Adjusted earnings before interest and tax climbed to 770 million euros ($1.09 billion) in the six months through March from 570 million euros a year earlier, the Essen-based company said today in a statement. Sales advanced 21 percent to 23.6 billion euros.
ThyssenKrupp is gaining from a recovery in domestic demand, while grappling with the cost of plants it’s building to boost North American sales. Chief Executive Officer Heinrich Hiesinger said last week the company would sell assets making up about a quarter of revenue as he seeks to cut debt and finance growth. German rolled-steel orders rose 4 percent in the first three months of 2011, the German Steel Federation said on May 9.
“The numbers should show a good operating performance across the company, including at their European steel unit,” Lars Hettche, a Frankfurt-based analyst with Bankhaus Metzler, said yesterday. “But there are also costs at their Americas division to contend with as they start plants there.”
ThyssenKrupp has risen 5.6 percent in Frankfurt trading this year, less than the 7.7 percent gain in Germany’s benchmark DAX Index. (DAX) The stock fell 1.1 percent to close at 32.73 euros yesterday.

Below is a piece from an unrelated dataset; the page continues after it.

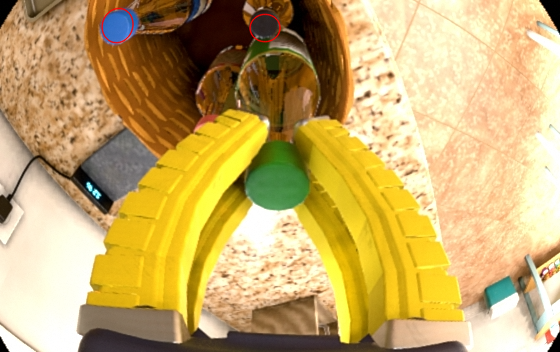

Hiesinger is overhauling ThyssenKrupp, less than four months after taking on the job, to cut dependence on raw materials as costs expand. The plan to split off the company’s stainless-steel unit and sell automotive-component producers will be put to the supervisory board today.
“The question is how ThyssenKrupp’s going to deal with the assets they’ve said aren’t core to their business and whether they can maintain the euphoria the disposal plan generated,” said Christian Obst, a UniCredit SpA analyst who recommends investors sell the stock.
The CEO is scheduled to hold a press conference at 2 p.m. local time at the company’s headquarters in the western German city of Essen and brief analysts and investors at 4 p.m.
Analysts and investors may focus “on how parts of the company are hived off and what the time line is for that -- will it be in 6 months, 12, 18, 24?” said Hettche. “There’s also the question of how the Steel Americas unit will develop.”
European stainless-steel producers have struggled to cope with higher raw-material costs as prices of the metal decline. Luxembourg-based ArcelorMittal (MT), the world’s largest steelmaker, spun off its stainless unit, Aperam, in January. ArcelorMittal CEO Lakshmi Mittal said in July “many, many years” of talks between producers had failed to lead to consolidation.
“The circumstances for separating the stainless unit haven’t necessarily changed for the better, there are still problems with demand and pricing,” said Obst at UniCredit. “Spinning it off might be easier than listing it on the stock exchange but that won’t bring in any cash any time soon.”
Hiesinger, the former head of Siemens AG’s industrial unit, joined ThyssenKrupp in October as previous CEO Ekkehard Schulz’s deputy before succeeding him in January. ThyssenKrupp said last week it wants to “provide additional flexibility for the expansion into strategically promising business activities.”
The CEO took over as the company expands raw-steel capacity with a 5.2 billion-euro plant in Brazil to supply rolling mills in the U.S. He also inherits the corporate structuring employed by Schulz to help reverse ThyssenKrupp’s 1.86 billion-euro net loss in 2009.
“ThyssenKrupp has said that it is building up net working capital for its new plants in the U.S. and Brazil, which will mean greater cash outflows,” said Munich-based Obst.
ThyssenKrupp widened its forecast for an anticipated loss at its Americas unit for the fiscal year through September in February. The costs of depreciation and input materials will diminish as the plants raise output, it said at the time.